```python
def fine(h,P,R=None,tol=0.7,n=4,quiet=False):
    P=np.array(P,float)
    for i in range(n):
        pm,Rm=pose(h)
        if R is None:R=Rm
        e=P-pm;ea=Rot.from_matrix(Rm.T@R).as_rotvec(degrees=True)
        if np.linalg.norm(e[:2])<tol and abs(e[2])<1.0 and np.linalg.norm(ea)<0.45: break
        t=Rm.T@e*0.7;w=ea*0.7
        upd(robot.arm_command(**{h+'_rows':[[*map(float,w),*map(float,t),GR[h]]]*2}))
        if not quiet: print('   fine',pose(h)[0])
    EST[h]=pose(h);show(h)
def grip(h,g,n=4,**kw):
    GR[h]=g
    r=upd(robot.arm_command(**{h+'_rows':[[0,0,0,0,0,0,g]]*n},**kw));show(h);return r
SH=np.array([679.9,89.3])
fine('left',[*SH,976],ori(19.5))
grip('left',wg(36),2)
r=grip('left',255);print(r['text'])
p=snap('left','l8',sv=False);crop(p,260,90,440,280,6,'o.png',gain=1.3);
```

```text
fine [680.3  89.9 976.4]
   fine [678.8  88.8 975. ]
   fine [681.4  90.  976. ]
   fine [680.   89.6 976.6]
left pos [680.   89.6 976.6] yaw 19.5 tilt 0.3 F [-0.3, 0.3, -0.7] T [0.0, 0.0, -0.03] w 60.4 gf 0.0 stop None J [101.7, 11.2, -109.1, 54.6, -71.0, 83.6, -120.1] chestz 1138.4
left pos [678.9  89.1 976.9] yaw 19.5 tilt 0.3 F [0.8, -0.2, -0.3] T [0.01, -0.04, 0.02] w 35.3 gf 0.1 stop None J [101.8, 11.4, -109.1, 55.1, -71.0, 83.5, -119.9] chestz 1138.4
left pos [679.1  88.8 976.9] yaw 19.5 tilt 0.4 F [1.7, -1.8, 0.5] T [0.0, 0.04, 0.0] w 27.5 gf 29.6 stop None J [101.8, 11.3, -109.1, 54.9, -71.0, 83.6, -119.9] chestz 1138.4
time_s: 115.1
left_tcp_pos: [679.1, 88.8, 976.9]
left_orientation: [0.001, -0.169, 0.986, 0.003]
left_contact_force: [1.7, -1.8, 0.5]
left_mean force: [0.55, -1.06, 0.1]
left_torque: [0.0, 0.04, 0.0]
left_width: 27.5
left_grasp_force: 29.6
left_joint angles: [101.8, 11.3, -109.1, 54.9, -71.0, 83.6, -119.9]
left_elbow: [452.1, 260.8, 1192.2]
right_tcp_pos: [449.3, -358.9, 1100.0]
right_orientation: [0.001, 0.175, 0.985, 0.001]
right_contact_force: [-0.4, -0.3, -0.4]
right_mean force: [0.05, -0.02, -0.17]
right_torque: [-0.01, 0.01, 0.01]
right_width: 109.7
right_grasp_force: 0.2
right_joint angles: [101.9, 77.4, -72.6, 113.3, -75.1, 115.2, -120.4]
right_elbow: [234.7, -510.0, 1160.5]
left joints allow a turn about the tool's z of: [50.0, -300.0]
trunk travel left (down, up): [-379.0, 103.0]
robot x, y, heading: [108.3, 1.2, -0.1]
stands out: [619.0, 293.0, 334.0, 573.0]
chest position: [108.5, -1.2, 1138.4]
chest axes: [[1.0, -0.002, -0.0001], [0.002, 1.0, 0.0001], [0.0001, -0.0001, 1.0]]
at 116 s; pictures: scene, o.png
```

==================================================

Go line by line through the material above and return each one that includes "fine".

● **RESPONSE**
def fine(h,P,R=None,tol=0.7,n=4,quiet=False):
        if not quiet: print('   fine',pose(h)[0])
fine('left',[*SH,976],ori(19.5))
fine [680.3  89.9 976.4]
   fine [678.8  88.8 975. ]
   fine [681.4  90.  976. ]
   fine [680.   89.6 976.6]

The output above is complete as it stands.